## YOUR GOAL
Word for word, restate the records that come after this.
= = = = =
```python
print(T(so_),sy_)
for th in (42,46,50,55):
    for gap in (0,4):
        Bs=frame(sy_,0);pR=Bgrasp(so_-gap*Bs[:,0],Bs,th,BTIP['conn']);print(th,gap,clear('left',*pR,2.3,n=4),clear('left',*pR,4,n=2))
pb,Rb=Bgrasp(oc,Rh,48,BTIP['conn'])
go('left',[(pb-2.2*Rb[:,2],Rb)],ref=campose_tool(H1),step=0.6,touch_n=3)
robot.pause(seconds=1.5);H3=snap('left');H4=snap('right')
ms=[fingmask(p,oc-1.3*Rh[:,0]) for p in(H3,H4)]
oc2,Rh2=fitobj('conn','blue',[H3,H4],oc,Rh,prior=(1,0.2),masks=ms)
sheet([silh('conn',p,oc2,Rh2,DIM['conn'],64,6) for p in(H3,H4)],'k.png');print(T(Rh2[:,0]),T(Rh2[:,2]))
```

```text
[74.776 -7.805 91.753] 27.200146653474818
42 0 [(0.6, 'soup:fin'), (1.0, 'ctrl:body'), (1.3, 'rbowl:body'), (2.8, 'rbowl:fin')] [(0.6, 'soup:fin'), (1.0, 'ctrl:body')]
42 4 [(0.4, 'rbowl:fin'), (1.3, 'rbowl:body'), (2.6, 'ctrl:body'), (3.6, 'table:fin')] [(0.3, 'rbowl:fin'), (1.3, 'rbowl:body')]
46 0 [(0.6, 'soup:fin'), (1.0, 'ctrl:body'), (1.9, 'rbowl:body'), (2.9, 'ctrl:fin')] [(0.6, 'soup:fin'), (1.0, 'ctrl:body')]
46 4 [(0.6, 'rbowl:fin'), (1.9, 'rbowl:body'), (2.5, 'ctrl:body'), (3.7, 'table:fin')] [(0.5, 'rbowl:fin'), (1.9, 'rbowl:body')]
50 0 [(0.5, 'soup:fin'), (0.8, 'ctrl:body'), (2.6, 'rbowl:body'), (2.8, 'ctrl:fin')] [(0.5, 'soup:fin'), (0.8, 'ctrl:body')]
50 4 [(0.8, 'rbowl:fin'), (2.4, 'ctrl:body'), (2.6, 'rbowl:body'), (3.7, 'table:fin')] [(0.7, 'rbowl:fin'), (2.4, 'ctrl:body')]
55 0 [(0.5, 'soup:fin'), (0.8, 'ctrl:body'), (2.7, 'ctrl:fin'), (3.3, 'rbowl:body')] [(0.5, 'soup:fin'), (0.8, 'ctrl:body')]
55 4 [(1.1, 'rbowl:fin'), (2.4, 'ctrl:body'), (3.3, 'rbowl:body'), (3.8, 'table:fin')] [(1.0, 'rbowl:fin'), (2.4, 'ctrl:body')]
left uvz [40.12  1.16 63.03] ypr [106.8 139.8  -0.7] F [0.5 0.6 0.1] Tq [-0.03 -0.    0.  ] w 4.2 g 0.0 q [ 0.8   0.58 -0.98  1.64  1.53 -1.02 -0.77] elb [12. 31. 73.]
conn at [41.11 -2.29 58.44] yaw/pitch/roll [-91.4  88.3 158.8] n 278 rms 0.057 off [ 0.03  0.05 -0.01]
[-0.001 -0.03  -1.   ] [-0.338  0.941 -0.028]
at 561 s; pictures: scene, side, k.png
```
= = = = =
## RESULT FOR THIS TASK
```python
print(T(so_),sy_)
for th in (42,46,50,55):
    for gap in (0,4):
        Bs=frame(sy_,0);pR=Bgrasp(so_-gap*Bs[:,0],Bs,th,BTIP['conn']);print(th,gap,clear('left',*pR,2.3,n=4),clear('left',*pR,4,n=2))
pb,Rb=Bgrasp(oc,Rh,48,BTIP['conn'])
go('left',[(pb-2.2*Rb[:,2],Rb)],ref=campose_tool(H1),step=0.6,touch_n=3)
robot.pause(seconds=1.5);H3=snap('left');H4=snap('right')
ms=[fingmask(p,oc-1.3*Rh[:,0]) for p in(H3,H4)]
oc2,Rh2=fitobj('conn','blue',[H3,H4],oc,Rh,prior=(1,0.2),masks=ms)
sheet([silh('conn',p,oc2,Rh2,DIM['conn'],64,6) for p in(H3,H4)],'k.png');print(T(Rh2[:,0]),T(Rh2[:,2]))
```

```text
[74.776 -7.805 91.753] 27.200146653474818
42 0 [(0.6, 'soup:fin'), (1.0, 'ctrl:body'), (1.3, 'rbowl:body'), (2.8, 'rbowl:fin')] [(0.6, 'soup:fin'), (1.0, 'ctrl:body')]
42 4 [(0.4, 'rbowl:fin'), (1.3, 'rbowl:body'), (2.6, 'ctrl:body'), (3.6, 'table:fin')] [(0.3, 'rbowl:fin'), (1.3, 'rbowl:body')]
46 0 [(0.6, 'soup:fin'), (1.0, 'ctrl:body'), (1.9, 'rbowl:body'), (2.9, 'ctrl:fin')] [(0.6, 'soup:fin'), (1.0, 'ctrl:body')]
46 4 [(0.6, 'rbowl:fin'), (1.9, 'rbowl:body'), (2.5, 'ctrl:body'), (3.7, 'table:fin')] [(0.5, 'rbowl:fin'), (1.9, 'rbowl:body')]
50 0 [(0.5, 'soup:fin'), (0.8, 'ctrl:body'), (2.6, 'rbowl:body'), (2.8, 'ctrl:fin')] [(0.5, 'soup:fin'), (0.8, 'ctrl:body')]
50 4 [(0.8, 'rbowl:fin'), (2.4, 'ctrl:body'), (2.6, 'rbowl:body'), (3.7, 'table:fin')] [(0.7, 'rbowl:fin'), (2.4, 'ctrl:body')]
55 0 [(0.5, 'soup:fin'), (0.8, 'ctrl:body'), (2.7, 'ctrl:fin'), (3.3, 'rbowl:body')] [(0.5, 'soup:fin'), (0.8, 'ctrl:body')]
55 4 [(1.1, 'rbowl:fin'), (2.4, 'ctrl:body'), (3.3, 'rbowl:body'), (3.8, 'table:fin')] [(1.0, 'rbowl:fin'), (2.4, 'ctrl:body')]
left uvz [40.12  1.16 63.03] ypr [106.8 139.8  -0.7] F [0.5 0.6 0.1] Tq [-0.03 -0.    0.  ] w 4.2 g 0.0 q [ 0.8   0.58 -0.98  1.64  1.53 -1.02 -0.77] elb [12. 31. 73.]
conn at [41.11 -2.29 58.44] yaw/pitch/roll [-91.4  88.3 158.8] n 278 rms 0.057 off [ 0.03  0.05 -0.01]
[-0.001 -0.03  -1.   ] [-0.338  0.941 -0.028]
at 561 s; pictures: scene, side, k.png
```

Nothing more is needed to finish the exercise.